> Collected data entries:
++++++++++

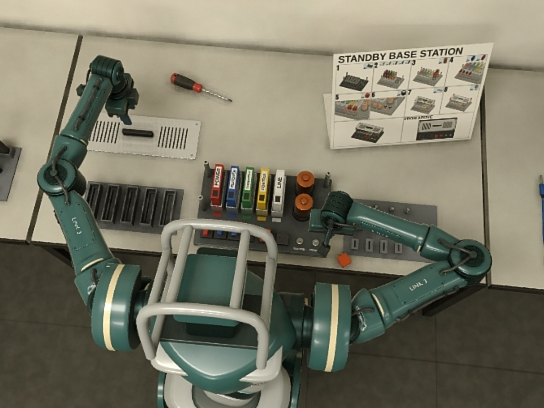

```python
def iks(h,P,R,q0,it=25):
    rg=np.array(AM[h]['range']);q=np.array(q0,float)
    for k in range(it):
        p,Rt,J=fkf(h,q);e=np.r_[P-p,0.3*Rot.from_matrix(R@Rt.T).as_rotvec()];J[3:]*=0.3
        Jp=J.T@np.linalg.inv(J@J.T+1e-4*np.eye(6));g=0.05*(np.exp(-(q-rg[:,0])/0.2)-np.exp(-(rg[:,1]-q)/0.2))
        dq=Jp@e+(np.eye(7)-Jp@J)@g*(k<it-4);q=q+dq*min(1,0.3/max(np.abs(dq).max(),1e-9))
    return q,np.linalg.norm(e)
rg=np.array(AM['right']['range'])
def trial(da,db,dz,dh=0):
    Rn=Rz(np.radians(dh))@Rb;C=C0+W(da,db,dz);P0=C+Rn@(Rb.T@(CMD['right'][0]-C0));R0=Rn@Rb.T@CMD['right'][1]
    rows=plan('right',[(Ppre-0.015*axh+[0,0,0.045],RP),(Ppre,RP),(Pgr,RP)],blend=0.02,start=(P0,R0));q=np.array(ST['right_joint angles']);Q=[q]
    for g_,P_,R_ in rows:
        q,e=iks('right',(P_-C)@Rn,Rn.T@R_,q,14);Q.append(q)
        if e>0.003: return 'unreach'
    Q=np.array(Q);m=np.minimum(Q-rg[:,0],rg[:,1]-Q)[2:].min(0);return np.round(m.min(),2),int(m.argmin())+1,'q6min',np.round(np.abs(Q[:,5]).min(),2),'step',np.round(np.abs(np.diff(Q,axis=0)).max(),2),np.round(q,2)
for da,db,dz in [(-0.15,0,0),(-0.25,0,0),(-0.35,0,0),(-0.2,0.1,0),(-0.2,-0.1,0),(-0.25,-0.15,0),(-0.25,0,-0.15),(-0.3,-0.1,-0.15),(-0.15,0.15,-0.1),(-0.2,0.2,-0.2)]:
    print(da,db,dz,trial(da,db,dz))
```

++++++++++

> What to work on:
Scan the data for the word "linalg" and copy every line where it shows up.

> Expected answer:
        Jp=J.T@np.linalg.inv(J@J.T+1e-4*np.eye(6));g=0.05*(np.exp(-(q-rg[:,0])/0.2)-np.exp(-(rg[:,1]-q)/0.2))
    return q,np.linalg.norm(e)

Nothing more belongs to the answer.